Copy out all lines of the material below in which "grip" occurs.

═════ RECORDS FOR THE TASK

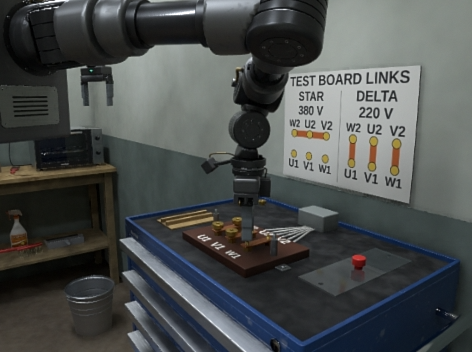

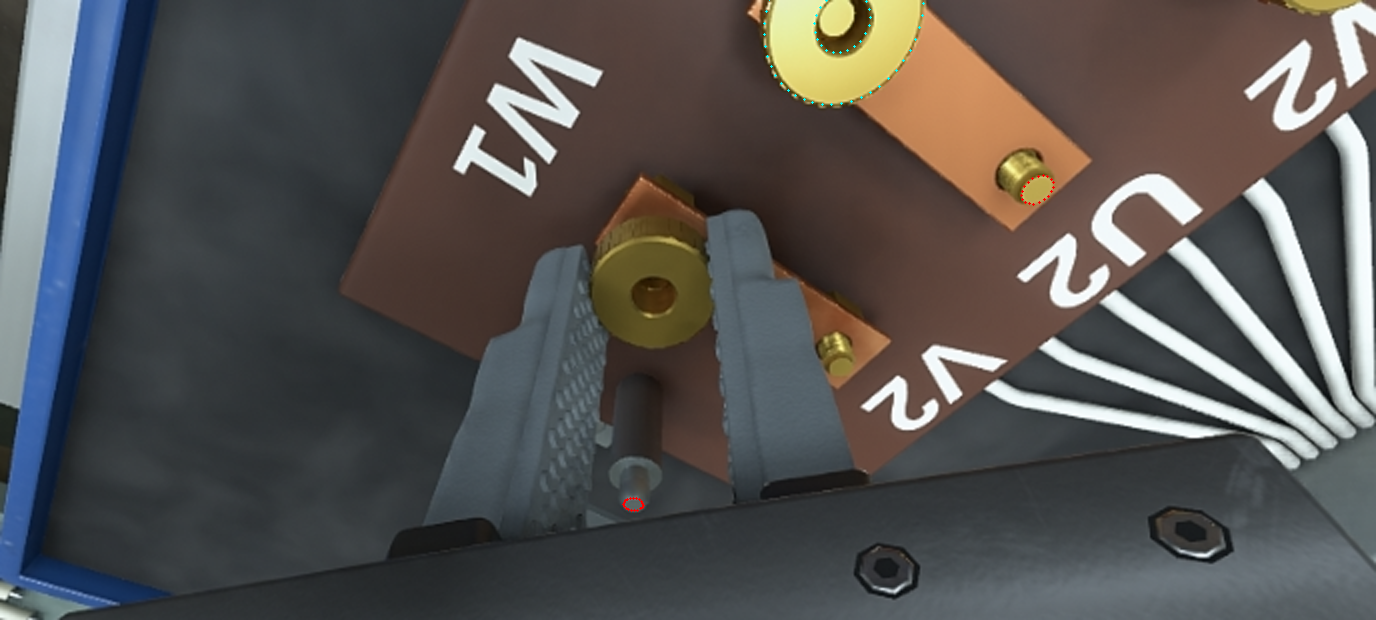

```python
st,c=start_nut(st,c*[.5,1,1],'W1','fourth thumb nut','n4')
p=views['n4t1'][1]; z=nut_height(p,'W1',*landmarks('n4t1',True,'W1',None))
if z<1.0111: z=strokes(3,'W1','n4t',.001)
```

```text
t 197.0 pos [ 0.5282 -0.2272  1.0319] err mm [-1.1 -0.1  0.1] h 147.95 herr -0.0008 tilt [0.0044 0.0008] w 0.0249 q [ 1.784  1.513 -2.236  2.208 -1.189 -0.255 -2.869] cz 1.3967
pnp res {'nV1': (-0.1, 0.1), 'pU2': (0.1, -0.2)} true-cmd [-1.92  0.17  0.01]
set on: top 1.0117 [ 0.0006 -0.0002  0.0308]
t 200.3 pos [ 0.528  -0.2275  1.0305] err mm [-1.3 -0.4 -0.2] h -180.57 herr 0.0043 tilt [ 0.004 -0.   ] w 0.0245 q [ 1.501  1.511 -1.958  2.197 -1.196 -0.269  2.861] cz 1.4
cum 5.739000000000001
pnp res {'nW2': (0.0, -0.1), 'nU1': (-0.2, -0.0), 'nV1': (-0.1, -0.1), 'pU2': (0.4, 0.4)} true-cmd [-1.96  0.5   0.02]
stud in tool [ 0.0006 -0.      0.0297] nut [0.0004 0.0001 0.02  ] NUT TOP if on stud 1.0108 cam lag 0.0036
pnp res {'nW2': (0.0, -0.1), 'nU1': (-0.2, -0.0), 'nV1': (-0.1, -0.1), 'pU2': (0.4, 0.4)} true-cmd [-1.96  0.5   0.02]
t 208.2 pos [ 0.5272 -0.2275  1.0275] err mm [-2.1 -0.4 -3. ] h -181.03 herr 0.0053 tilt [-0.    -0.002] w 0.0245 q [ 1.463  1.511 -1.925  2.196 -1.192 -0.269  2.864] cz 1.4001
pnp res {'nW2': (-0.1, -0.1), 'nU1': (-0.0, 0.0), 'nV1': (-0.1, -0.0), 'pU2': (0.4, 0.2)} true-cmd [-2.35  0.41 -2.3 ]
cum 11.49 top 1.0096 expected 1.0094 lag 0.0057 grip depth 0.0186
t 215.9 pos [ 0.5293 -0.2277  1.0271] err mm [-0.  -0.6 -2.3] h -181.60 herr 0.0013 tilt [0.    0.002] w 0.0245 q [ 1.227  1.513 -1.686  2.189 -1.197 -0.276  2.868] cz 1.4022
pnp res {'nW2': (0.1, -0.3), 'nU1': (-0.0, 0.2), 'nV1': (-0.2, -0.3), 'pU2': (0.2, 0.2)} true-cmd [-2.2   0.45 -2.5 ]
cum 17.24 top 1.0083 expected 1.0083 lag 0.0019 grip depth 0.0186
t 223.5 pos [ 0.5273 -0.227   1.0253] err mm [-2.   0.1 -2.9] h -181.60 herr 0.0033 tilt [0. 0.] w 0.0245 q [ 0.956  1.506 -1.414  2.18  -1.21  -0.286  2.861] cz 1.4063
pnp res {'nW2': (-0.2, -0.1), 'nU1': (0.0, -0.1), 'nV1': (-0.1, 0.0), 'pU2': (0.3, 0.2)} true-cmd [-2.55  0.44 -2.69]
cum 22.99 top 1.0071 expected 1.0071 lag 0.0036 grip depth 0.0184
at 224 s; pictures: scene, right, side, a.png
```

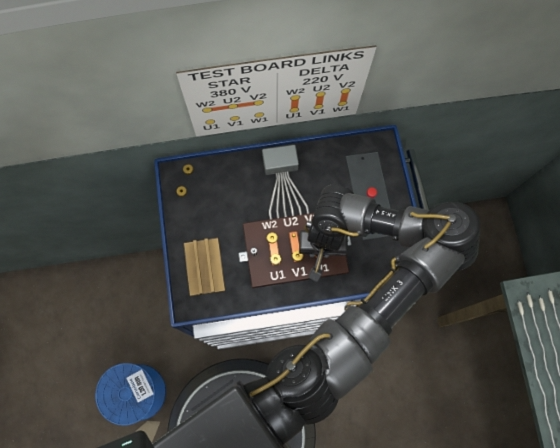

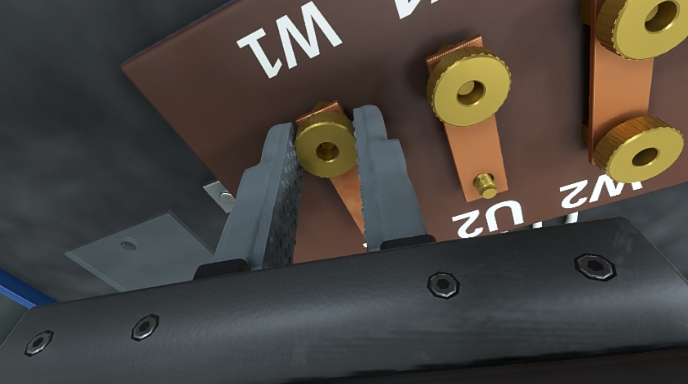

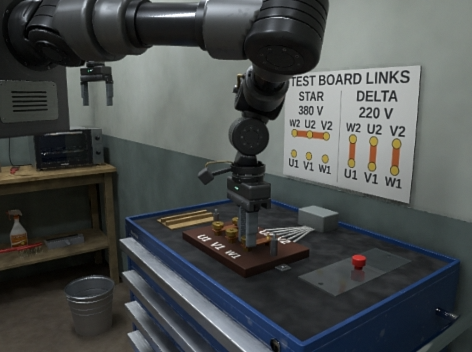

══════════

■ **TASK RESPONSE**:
cum 11.49 top 1.0096 expected 1.0094 lag 0.0057 grip depth 0.0186
cum 17.24 top 1.0083 expected 1.0083 lag 0.0019 grip depth 0.0186
cum 22.99 top 1.0071 expected 1.0071 lag 0.0036 grip depth 0.0184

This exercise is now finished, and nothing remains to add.